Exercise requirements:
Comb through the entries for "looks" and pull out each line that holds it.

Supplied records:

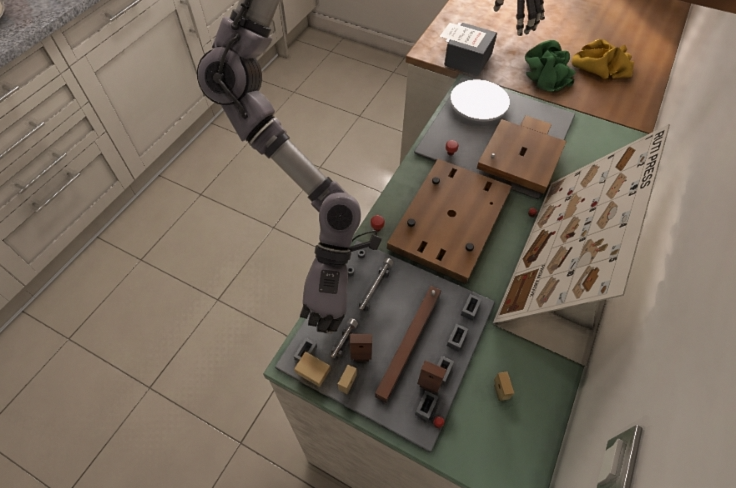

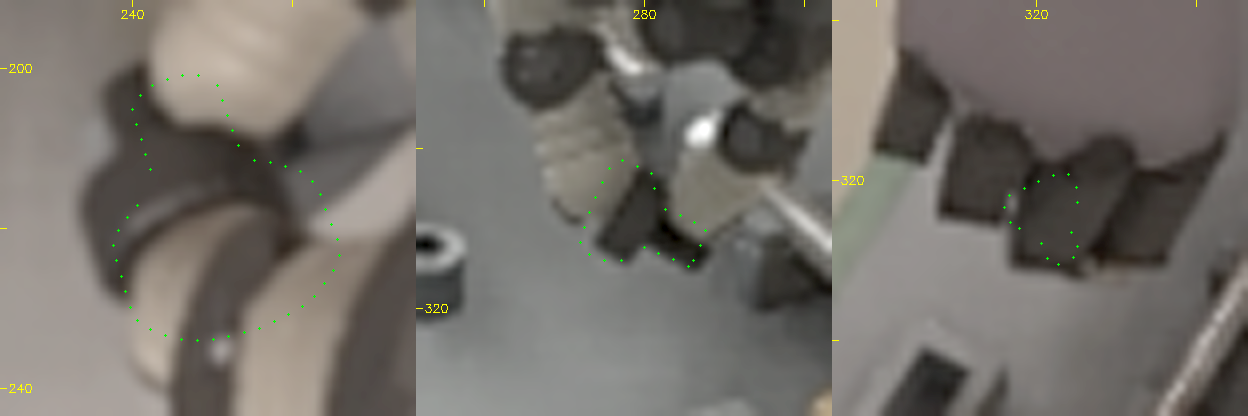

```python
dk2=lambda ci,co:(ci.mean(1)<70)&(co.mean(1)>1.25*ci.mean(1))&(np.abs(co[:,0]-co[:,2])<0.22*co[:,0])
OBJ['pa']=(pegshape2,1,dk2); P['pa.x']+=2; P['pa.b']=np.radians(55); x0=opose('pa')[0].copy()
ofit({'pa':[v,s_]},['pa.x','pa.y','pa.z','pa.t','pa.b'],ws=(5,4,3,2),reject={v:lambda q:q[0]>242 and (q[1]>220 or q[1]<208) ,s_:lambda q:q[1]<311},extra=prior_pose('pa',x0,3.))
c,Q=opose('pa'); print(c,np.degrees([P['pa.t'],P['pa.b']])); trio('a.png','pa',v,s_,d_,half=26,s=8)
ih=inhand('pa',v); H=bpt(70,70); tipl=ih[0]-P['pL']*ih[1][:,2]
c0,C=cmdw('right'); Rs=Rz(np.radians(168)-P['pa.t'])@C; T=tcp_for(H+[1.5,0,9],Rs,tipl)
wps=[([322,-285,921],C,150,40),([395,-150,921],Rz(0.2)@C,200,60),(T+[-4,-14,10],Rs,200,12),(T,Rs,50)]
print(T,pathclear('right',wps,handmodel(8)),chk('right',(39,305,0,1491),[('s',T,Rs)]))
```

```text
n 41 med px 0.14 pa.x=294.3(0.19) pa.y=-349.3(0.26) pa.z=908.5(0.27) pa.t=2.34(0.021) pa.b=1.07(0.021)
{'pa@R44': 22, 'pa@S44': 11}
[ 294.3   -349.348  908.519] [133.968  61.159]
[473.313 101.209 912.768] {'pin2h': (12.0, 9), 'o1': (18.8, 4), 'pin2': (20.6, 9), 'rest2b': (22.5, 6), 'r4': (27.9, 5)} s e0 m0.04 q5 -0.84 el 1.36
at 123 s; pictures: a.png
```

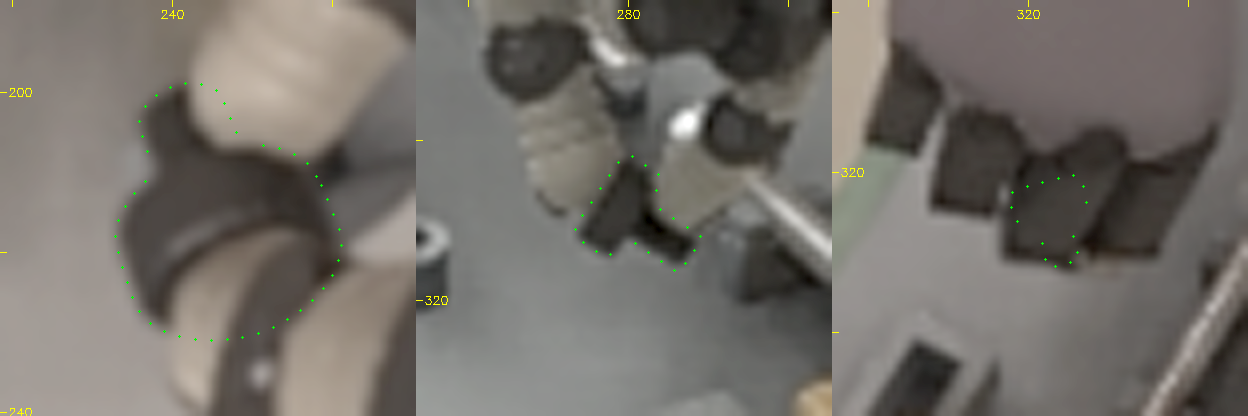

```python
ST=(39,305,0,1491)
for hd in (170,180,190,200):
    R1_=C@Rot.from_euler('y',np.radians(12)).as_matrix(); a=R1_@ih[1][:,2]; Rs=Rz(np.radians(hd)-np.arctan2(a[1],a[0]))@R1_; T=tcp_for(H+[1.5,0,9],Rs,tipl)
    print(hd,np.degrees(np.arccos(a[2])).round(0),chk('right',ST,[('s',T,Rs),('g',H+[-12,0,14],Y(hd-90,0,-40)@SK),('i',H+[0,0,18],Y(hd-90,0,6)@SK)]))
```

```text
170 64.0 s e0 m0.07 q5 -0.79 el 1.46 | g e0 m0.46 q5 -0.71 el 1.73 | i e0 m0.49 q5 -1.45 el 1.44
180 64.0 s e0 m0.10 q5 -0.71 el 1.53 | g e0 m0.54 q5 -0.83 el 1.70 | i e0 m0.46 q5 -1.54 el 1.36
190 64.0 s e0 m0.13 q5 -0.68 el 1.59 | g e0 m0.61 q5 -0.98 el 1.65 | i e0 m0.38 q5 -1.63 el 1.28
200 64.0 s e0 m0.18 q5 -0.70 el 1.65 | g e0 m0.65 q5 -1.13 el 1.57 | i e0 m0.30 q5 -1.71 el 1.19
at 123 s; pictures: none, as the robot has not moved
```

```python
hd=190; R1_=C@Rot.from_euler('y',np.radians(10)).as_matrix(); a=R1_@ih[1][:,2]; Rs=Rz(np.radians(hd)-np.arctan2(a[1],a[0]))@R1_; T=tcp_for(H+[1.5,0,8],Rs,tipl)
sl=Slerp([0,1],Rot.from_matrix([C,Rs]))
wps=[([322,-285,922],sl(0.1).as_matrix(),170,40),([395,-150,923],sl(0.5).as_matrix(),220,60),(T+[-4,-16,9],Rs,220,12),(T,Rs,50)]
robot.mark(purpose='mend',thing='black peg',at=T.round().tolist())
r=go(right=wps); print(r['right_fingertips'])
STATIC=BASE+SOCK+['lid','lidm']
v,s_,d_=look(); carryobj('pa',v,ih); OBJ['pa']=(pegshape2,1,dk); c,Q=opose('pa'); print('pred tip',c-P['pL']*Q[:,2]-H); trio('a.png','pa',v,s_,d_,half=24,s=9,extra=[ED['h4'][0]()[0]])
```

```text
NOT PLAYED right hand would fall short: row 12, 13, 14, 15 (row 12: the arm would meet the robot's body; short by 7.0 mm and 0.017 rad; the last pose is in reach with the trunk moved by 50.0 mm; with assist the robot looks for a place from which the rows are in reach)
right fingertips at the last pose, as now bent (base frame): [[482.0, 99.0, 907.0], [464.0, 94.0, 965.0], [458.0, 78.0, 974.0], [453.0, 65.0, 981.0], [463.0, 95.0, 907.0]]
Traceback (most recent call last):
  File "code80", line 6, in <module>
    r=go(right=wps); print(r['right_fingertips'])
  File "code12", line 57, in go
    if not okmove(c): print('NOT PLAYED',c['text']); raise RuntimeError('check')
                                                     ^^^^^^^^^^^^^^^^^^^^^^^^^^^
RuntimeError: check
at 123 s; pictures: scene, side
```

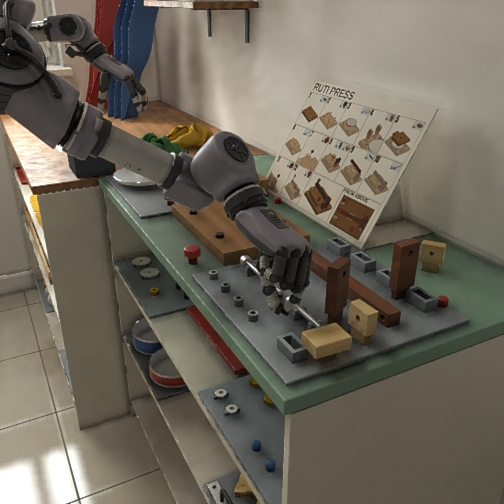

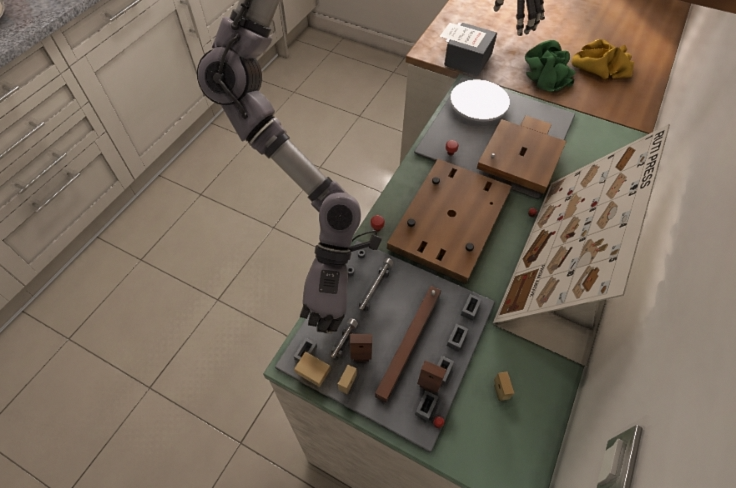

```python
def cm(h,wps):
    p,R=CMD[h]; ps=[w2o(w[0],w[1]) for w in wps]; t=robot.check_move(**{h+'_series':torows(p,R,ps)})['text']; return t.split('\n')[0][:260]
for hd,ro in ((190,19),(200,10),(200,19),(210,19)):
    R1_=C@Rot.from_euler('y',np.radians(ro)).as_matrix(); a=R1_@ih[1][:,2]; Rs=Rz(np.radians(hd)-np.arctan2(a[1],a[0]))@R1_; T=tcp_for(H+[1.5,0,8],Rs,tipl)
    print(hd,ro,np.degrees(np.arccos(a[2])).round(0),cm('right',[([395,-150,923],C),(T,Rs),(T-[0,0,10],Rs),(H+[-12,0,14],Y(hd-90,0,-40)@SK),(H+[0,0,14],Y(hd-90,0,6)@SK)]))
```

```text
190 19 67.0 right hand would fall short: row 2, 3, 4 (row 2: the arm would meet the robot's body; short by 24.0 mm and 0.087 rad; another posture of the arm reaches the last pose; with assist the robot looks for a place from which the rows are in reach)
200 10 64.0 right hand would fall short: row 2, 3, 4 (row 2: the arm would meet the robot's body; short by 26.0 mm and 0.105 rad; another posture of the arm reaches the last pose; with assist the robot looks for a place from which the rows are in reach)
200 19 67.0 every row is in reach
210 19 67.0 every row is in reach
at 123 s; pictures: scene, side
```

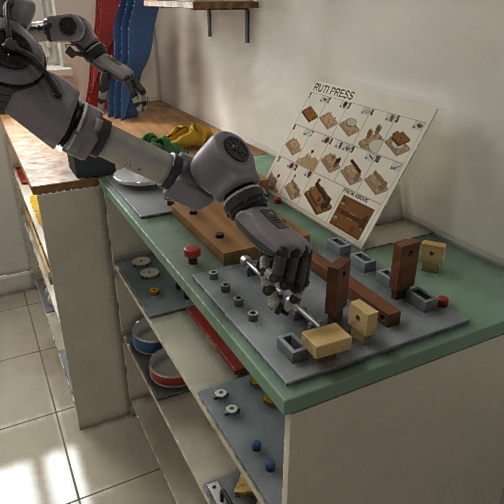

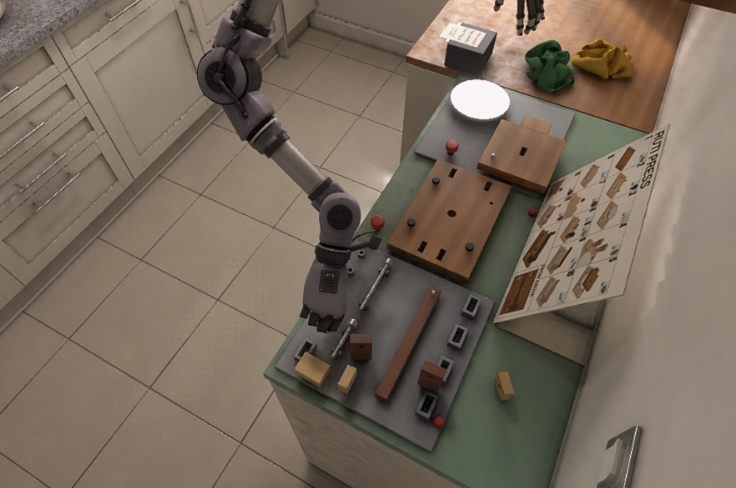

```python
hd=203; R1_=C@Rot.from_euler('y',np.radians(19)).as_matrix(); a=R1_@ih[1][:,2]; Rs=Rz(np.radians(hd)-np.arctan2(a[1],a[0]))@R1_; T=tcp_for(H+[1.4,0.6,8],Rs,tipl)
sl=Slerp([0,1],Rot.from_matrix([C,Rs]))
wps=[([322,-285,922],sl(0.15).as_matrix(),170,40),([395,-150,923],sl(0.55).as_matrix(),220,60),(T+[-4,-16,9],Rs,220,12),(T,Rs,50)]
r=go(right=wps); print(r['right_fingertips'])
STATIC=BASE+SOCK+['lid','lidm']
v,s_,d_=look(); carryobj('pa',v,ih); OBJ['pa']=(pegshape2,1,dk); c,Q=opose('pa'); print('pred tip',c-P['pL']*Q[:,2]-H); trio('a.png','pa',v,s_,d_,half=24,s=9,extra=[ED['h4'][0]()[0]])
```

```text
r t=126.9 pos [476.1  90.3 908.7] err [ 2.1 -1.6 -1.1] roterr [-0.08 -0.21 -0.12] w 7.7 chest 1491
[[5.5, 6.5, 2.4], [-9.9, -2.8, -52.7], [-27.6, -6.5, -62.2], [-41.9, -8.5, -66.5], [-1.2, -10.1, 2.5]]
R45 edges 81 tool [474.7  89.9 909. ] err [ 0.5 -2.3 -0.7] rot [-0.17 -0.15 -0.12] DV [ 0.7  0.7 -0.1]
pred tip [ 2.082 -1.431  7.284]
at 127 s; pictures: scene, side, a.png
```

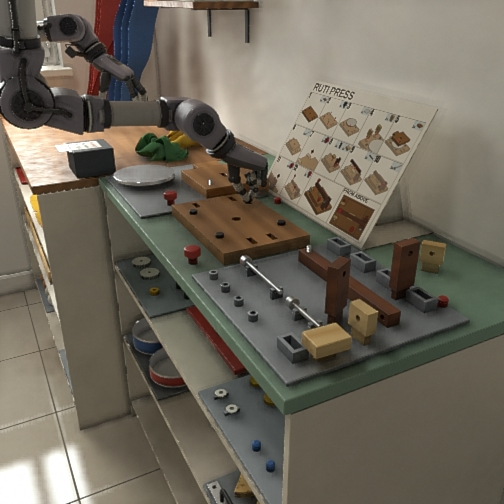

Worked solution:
NOT PLAYED right hand would fall short: row 12, 13, 14, 15 (row 12: the arm would meet the robot's body; short by 7.0 mm and 0.017 rad; the last pose is in reach with the trunk moved by 50.0 mm; with assist the robot looks for a place from which the rows are in reach)
190 19 67.0 right hand would fall short: row 2, 3, 4 (row 2: the arm would meet the robot's body; short by 24.0 mm and 0.087 rad; another posture of the arm reaches the last pose; with assist the robot looks for a place from which the rows are in reach)
200 10 64.0 right hand would fall short: row 2, 3, 4 (row 2: the arm would meet the robot's body; short by 26.0 mm and 0.105 rad; another posture of the arm reaches the last pose; with assist the robot looks for a place from which the rows are in reach)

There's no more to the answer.